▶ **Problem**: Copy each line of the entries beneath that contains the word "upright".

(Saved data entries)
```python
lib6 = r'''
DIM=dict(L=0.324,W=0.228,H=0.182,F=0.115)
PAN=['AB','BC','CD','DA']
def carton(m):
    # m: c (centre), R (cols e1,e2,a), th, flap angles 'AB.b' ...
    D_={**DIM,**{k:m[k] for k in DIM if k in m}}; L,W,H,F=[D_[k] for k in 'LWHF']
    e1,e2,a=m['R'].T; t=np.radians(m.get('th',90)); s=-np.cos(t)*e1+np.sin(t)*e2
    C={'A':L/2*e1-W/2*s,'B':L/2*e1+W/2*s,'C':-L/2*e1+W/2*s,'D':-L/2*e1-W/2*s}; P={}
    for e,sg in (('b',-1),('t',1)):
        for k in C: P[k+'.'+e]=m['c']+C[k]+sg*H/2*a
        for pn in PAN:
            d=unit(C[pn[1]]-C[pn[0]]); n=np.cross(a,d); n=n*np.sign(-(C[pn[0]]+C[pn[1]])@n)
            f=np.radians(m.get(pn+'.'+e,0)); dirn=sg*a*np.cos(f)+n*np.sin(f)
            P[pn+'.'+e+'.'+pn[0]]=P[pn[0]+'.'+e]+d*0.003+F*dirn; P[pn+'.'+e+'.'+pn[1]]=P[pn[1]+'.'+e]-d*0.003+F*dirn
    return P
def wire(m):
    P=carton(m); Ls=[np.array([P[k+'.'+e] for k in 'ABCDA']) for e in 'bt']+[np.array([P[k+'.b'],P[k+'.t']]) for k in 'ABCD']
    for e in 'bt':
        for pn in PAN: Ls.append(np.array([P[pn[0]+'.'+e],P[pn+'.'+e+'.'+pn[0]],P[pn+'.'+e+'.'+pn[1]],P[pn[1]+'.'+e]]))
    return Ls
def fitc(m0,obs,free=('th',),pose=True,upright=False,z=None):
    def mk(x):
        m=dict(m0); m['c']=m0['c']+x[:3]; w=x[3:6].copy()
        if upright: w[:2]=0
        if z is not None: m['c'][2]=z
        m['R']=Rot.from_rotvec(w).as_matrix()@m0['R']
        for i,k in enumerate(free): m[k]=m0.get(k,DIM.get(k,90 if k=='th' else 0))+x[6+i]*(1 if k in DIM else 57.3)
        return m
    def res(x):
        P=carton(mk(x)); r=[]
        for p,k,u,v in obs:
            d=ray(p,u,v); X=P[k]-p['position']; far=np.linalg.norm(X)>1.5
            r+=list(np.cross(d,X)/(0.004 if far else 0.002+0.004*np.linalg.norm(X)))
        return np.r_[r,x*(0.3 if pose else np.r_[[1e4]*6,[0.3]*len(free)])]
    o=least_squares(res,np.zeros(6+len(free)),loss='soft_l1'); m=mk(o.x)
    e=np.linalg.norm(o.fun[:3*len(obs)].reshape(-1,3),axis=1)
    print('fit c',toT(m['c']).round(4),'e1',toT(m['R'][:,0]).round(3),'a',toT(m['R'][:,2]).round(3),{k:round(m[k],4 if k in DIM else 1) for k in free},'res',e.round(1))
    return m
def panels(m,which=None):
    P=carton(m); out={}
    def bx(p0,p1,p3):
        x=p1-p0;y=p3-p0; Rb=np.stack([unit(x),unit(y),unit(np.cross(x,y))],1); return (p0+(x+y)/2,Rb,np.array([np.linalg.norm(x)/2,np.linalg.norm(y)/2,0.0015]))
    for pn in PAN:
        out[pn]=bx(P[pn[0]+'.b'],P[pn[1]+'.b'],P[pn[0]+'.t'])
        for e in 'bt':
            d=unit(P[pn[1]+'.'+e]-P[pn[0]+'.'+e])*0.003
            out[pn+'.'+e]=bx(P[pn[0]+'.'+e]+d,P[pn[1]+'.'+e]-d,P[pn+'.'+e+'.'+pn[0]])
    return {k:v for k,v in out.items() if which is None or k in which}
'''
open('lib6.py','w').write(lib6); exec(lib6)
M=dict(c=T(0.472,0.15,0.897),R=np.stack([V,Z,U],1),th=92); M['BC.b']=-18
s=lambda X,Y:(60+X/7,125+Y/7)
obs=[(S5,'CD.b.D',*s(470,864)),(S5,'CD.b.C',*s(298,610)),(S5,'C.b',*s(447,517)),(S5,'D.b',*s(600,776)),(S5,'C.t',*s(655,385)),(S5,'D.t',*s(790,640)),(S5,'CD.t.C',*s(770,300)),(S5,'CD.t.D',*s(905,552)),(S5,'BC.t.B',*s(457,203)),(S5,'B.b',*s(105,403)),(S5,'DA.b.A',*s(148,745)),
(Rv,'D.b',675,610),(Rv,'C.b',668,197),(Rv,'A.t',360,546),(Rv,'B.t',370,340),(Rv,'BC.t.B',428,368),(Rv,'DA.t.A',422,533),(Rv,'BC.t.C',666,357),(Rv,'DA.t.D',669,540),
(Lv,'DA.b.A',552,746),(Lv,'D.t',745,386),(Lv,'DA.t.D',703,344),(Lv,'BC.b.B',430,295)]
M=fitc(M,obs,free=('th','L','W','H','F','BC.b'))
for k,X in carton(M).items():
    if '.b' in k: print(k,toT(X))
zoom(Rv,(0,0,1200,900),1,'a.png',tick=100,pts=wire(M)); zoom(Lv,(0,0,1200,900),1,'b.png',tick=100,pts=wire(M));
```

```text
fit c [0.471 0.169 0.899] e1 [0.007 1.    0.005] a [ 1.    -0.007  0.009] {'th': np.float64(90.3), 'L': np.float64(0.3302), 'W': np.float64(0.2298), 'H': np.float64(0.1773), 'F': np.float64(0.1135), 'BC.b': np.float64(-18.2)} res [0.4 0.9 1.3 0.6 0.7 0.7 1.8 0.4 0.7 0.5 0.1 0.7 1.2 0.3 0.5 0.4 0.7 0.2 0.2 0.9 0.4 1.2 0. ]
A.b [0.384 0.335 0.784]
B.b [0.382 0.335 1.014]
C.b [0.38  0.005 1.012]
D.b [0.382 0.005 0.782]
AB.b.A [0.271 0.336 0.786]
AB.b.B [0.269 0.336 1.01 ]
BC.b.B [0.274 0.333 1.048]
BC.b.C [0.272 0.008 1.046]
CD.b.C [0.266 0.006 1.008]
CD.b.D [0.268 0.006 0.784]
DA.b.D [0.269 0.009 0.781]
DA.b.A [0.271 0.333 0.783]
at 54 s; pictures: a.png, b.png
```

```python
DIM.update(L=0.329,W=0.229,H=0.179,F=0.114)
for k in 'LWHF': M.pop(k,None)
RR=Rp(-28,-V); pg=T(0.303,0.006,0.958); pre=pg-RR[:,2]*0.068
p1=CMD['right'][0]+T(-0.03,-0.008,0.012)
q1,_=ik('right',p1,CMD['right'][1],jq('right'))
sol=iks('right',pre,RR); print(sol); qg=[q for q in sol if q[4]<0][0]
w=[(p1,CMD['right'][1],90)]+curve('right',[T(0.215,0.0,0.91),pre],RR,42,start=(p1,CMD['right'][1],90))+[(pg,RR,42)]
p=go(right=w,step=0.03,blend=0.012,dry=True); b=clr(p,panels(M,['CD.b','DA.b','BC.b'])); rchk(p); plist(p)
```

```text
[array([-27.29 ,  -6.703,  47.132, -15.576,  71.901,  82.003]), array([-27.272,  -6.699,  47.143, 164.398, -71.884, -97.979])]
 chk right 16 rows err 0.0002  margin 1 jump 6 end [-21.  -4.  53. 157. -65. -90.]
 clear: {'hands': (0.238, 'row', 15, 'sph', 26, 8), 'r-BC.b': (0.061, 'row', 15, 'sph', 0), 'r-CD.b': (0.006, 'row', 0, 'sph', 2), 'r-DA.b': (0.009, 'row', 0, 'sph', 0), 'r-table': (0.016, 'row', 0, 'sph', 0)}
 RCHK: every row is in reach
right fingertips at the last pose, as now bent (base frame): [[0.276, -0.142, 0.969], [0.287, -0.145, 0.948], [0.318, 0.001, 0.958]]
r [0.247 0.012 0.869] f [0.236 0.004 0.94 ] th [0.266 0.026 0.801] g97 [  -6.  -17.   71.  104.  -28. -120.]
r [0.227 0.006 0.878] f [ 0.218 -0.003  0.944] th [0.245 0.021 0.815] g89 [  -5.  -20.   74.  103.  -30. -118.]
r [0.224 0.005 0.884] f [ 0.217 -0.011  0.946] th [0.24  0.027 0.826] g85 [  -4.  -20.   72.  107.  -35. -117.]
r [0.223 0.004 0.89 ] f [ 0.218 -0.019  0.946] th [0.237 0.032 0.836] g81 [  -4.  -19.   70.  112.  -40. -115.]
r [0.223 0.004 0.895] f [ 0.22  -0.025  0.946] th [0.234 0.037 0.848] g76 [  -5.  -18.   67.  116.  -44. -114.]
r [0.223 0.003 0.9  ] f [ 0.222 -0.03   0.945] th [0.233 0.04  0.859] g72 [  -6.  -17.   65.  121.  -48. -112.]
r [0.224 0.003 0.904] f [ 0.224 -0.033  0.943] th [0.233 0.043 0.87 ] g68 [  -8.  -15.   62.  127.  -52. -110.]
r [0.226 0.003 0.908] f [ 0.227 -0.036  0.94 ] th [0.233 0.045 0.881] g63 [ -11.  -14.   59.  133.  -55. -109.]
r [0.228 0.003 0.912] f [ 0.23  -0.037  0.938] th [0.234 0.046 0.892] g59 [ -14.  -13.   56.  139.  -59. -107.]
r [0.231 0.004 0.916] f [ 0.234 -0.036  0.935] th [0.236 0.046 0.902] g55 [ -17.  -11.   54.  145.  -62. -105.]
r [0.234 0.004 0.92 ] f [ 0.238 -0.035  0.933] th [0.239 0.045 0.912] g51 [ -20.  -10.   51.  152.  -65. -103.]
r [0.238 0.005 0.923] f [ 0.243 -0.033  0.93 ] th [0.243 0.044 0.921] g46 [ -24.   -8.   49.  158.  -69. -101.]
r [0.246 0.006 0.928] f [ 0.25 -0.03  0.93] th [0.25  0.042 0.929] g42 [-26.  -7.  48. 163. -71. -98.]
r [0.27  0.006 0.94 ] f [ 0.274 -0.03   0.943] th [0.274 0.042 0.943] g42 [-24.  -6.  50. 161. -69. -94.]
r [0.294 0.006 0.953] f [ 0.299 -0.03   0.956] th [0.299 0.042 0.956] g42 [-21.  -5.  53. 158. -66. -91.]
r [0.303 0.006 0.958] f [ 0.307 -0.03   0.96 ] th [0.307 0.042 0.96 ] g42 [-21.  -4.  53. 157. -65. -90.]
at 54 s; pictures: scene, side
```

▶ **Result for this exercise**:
def fitc(m0,obs,free=('th',),pose=True,upright=False,z=None):
        if upright: w[:2]=0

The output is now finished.